Deux jours 5

Sète, Espace Georges Brassens

Est-ce que Georges Brassens aurait « apprécié » ce genre d’espace, pas certain !

A titre personnel cela ressemble plus à un rattrapage plus ou moins politique et/ou municipal, voire commercial, permettant d’utiliser le bonhomme décédé pour valoriser la ville.

Citons Wikipédia : construit à l’initiative du maire et député Yves Marchand, l’espace Georges-Brassens a été totalement revu par son architecte Christian Salvador en 2006 et sa surface doublée sous l’impulsion du maire François Commeinhes.

Même pas de photo de l’edifice, par déception.

Reste ses textes…

Le mécréant

Est-il en notre temps rien de plus odieux,
De plus désespérant, que de n’ pas croire en Dieu ?

J’voudrais avoir la foi, la foi d’ mon charbonnier,
Qui est heureux comme un pape et con comme un panier.

Mon voisin du dessus, un certain Blaise Pascal,
M’a gentiment donné ce conseil amical :

« Mettez-vous à genoux, priez et implorez,
Faites semblant de croire, et bientôt vous croirez. »

J’ me mis à débiter, les rotules à terre,
Tous les Ave Maria, tous les Pater Nos ter,

Dans les rues, les cafés, les trains, les autobus,
Tous les de profundis, tous les morpionibus…

Sur ces entrefaites-là, trouvant dans les orties
Une soutane à ma taille, je m’en suis travesti

Et, tonsuré de frais, ma guitare à la main,
Vers la foi salvatrice je me mis en chemin.

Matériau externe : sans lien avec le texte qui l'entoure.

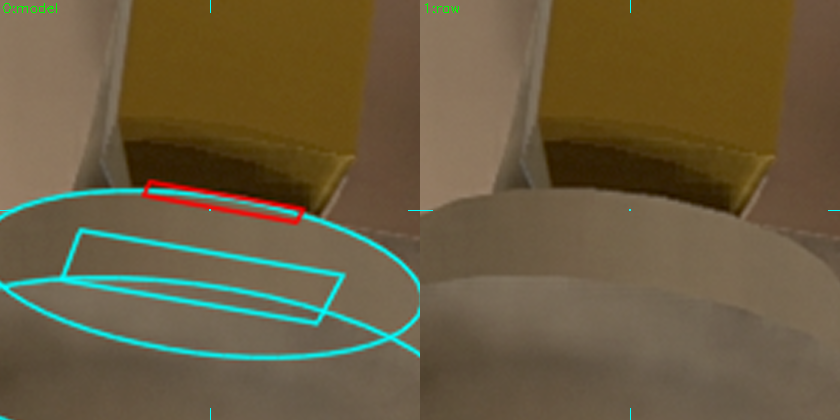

J’ tombai sur un boisseau d’ punaises de sacristie.
Me prenant pour un autre, en choeur, elles m’ont dit :

Mon Père, chantez-nous donc quelque refrain sacré,
Quelque sainte chanson dont vous avez l’ secret ! »

Grattant avec ferveur les cordes sous mes doigts,
J’entonnai « le Gorille » avec « Putain de toi ».

Criant à l’imposteur, au traître, au papelard,
Elles veulent me faire subir le supplice d’Abélard,

Je vais grossir les rangs des muets du sérail,
Les belles ne viendront plus se pendre à mon poitrail,

Grâce à ma voix coupée j’aurai la place de choix
Au milieu des Petits chanteurs à la croix d’ bois.

Attirée par le bruit, une dame de Charité,
Leur dit : « Que faites-vous ? Malheureuses, arrêtez !

« Y’a tant d’hommes aujourd’hui qui ont un penchant pervers
À prendre obstinément Cupidon à l’envers,

« Tant d’hommes dépourvus de leurs virils appas,
À ceux qui en ont encore ne les enlevons pas ! »

Ces arguments massue firent une grosse impression,
On me laissa partir avec des ovations.

Mais, sur l’ chemin du ciel, je n’ ferai plus un pas,
La foi viendra d’elle-même ou elle ne viendra pas.

Je n’ai jamais tué, jamais violé non plus,
Y’a déjà quelque temps que je ne vole plus,

Si l’Éternel existe, en fin de compte, il voit
Qu’ je m’ conduis guère plus mal que si j’avais la foi.